Meu amigo JF, quando vc começou a escrever e falar no sapato na enxurrada, meus pensamentos viajaram e pensei que depois do sapato viesse um corpo. Menos trágico! A maneira como escreve é agradável, dá gosto ouvi-lo. Digo ouvi-lo porque é como se eu estivesse aí, pertinho, sentado a sua frente escutando e dando aquela risada. Parabéns! Abs, Vera

Luma Rosa disse...

Ah, poxa! Achei que neste história de Cinderelo, também teria final feliz!!

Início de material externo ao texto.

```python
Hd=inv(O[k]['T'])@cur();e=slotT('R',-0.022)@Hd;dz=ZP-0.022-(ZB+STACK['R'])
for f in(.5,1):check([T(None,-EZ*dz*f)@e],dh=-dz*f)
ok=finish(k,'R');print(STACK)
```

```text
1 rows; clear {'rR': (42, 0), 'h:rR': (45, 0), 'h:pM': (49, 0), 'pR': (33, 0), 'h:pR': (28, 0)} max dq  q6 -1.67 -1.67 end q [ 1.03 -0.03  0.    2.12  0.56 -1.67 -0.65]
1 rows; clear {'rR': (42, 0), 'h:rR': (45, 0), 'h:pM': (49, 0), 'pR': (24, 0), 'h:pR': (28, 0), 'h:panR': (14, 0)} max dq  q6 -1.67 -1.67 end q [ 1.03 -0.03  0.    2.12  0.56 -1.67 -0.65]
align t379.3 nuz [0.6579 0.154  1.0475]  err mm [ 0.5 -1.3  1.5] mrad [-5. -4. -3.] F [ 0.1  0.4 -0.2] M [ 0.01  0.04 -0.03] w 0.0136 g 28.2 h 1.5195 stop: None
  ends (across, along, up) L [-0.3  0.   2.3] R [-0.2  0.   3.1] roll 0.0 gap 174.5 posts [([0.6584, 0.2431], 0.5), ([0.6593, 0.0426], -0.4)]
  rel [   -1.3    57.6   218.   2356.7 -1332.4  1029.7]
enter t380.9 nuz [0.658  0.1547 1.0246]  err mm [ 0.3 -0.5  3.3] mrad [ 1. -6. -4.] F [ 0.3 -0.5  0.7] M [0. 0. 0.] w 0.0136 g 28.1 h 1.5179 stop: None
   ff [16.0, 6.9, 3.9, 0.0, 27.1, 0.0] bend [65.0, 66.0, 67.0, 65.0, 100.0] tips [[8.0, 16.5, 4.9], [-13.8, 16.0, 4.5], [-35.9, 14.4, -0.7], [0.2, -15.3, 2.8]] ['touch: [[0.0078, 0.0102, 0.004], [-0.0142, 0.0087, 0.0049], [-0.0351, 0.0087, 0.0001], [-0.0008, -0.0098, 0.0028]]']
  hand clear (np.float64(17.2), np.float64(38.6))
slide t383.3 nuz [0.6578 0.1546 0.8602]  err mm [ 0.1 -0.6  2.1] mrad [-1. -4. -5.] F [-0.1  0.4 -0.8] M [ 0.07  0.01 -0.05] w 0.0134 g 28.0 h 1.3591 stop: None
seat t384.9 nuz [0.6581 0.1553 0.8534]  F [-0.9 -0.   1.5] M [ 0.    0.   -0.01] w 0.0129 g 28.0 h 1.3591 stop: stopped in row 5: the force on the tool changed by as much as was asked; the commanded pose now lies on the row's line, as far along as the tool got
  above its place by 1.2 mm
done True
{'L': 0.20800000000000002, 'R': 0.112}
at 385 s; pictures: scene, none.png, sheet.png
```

Olhar enxurrada nos dias atuais não é igual ao passado quando fazíamos barquinhos :(

Beijus,

Claudinha ੴ disse...

Meu Deus, ops, meugod! Só mesmo o meu amigo JF para ter esta imaginação para um fato que normalmente estressa quem o vive!
Tenho visto as notícias e pensado nas vítimas destas enchentes. Que coisa gente! Muito triste! Mas você é sábio, achou logo um cinderelo brasileiro, o final também é bem brasileiro! Adorei!
A minha teoria para o sapato?
Ah, ele pertence a algum político que preferiu socorrer o dinheiro das meias e a perder um pé de sapato... (Mas acho a sua explicação muito mais legal!)
Beijão!

Luciana L V Farias disse...

Por essas e outras que eu adorava quando você me contava essas historinhas, quando pequena...

Unknown disse...

Sapato não é nada! E um amigo meu que ficou preso no meio da água (o carro literalmente afogou!) e foi ultrapassado por um sofá? Isso, um sofá! Só em SP mesmo! rsrsrs
Obrigada por passar lá no blog! :D

Anônimo disse...

Caro JF, adorei o conto, leve, inteligente e sagaz. Dá gosto ler. Andei lendo outros posts e já deu pra notar que criatividade é com você mesmo. Parabéns! Estou a-do-ran-do. Quanto ao final, depois que li o que você escreveu, não consigo mais pensar em nada. Tem que ser assim mesmo!
Obrigada pela visita no meu blog, volte mais vezes, conto com seus comentários. Tenha a certeza que estarei por aqui, serei sua seguidora. Um beijo grande.

maith disse...

Oi! Você sumiu! Passo rapidamente só para lembrar que daqui a pouco tem jogo e nós precisamos torcer pelo nosso time que anda muito ruinzinho. Um beijo pra Nina e pra Lu e pras netas!